映像では、岩城が素早く相手のパスコースを読み取り、スッと身体を寄せてボールを奪う様子が映っていた。




「……隼人たちへのパスの精度も高い。攻守の切り替えが早く、判断も的確。地味に見えるが、郡山の心臓は彼女と言っていい」




選手たちが頷く中、原町監督はユリと瑠唯の方へ視線を向けた。




「ただしな」




そこで、一度リモコンのボタンを押し、映像を静止する。




「スプリント力は、ユリや瑠唯にゃ敵わねぇ。短距離での初速も、連続ダッシュも、お前たちのほうが上だ。




だからこそ、重要なのは“どう動くか”だ」




二人が姿勢を正し、真剣な目で監督の言葉を待つ。




「ユリ、お前が引いて受けて、瑠唯が斜めに裏抜け。あるいはその逆。奏美が対応しようとしても、二人を両方追うのは無理だ。
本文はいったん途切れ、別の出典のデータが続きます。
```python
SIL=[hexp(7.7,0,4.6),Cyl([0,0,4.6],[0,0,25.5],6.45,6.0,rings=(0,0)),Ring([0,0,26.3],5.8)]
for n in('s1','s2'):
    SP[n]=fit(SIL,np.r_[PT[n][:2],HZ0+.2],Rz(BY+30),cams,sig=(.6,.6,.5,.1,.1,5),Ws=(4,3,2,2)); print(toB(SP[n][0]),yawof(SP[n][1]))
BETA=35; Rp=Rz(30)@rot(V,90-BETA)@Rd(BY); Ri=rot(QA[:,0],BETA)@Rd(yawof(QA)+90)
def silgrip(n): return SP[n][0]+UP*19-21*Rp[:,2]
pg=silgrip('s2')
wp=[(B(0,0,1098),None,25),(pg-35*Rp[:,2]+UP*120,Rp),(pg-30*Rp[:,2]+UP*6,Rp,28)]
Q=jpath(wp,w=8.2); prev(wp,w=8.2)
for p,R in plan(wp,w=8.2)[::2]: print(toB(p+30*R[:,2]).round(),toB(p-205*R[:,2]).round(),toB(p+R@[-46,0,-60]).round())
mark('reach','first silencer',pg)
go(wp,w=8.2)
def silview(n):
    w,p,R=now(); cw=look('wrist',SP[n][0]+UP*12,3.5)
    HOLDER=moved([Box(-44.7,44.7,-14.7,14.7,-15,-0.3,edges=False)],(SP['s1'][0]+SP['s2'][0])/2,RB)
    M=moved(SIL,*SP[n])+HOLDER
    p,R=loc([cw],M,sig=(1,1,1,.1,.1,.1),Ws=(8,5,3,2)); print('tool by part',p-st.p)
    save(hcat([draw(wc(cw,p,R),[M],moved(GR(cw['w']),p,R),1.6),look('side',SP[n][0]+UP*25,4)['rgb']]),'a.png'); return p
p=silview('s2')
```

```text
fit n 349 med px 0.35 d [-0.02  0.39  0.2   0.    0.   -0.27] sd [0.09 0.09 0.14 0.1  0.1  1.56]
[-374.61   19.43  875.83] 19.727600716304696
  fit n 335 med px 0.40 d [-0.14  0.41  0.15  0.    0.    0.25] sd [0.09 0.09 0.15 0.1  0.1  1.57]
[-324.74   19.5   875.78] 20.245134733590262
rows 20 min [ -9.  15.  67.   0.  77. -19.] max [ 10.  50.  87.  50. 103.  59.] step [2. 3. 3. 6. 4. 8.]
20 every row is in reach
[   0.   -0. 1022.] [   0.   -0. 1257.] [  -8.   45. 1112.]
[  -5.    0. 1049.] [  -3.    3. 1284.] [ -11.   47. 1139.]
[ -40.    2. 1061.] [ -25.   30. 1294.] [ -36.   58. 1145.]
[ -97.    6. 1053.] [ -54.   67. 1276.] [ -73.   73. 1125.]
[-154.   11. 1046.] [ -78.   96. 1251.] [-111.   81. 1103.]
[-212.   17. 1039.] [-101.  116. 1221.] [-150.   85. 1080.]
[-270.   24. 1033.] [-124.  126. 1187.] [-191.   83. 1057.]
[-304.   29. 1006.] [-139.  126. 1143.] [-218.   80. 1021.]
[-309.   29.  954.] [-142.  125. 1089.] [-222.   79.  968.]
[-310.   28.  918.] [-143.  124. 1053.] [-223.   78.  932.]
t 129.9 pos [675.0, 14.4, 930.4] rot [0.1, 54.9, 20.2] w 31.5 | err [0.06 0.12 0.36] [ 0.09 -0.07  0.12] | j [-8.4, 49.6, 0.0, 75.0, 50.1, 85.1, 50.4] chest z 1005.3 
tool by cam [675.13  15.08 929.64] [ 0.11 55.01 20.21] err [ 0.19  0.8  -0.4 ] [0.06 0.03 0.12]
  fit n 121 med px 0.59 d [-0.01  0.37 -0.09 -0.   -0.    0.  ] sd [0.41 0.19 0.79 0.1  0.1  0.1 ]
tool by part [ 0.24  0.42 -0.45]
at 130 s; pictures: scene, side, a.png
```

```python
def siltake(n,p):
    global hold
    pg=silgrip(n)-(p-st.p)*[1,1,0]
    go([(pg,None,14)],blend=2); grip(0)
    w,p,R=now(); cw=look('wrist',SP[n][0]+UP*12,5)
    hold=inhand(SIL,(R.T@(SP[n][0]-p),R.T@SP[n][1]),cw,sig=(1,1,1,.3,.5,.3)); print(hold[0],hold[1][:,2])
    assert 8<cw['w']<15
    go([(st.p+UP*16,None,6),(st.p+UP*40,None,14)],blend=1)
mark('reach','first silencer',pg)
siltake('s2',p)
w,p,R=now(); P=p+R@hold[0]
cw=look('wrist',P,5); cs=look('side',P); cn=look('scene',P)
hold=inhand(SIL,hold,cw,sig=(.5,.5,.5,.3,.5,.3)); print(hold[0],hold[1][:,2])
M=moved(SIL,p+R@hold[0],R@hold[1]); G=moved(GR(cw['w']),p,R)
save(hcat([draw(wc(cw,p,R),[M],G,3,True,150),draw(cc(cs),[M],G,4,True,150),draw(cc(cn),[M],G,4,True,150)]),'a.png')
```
前線との距離が一瞬でも空けば、徹や真斗にスルーパスを出せるチャンスが生まれる」




原町監督は、ホワイトボードに簡単な図を描く。




「――つまり、奏美を“置き去り”にする。




ユリ、瑠唯、お前たちがパスを出す直前に、スピードの変化を使え。奏美は頭がいい分、読みで勝負してくる。




けど、読みを超える“加速”には対応できねぇ」




二人は顔を見合わせ、うなずいた。




「うちらのスピードで、奏美さんを引き離せば、チャンスは広がるってことだっちゃな」




「んだ。読みじゃ止められねぇ動き、見せっぺ」




原町監督が笑みを浮かべた。




「いいか? 頭も使え。速さは武器だけど、頭を使わねぇとすぐ潰される。




二人なら、それができる。あとは――信じて走れ」




その瞬間、ミーティングルームの空気が少しだけ熱を帯びた。




読み合いと、スピードのぶつかり合い。




全国大会、初戦から“中盤の主導権争い”が火花を散らすことになるのだった。




静かな前夜 ― 仙台と郡山、それぞれの備え


【仙台ジュニアFC】




夕暮れのグラウンド。




赤く染まり始めた空の下で、仙台ジュニアFCのメンバーたちは黙々と最後の確認を続けていた。




「ユリ、そこ、ワンテンポ前だっちゃ!」




「瑠唯、スピードの緩急、もっと意識してけろ!」




原町監督の声が響く。




真斗がラインの外からボールを受け、素早く中へ折り返す。




徹がタイミングを合わせて走り込み、ユリと瑠唯がワンタッチでパス交換。




「んだな。これが決まれば、郡山の守備崩せっからな!」




「明日は絶対勝つべ!」




仲間同士で拳を突き合わせ、心を一つにする。




【郡山SC】




一方、郡山SCのロッカールーム。




奏美はヘッドフォンを外し、静かに目を閉じた。




「明日は全力で。仙台の速さを封じる」




心の中でつぶやき、深呼吸する。




「この試合で、全国の舞台に名を刻む。負けられねぇ」




他のメンバーもそれぞれに集中し、明日の決戦へ備えていた。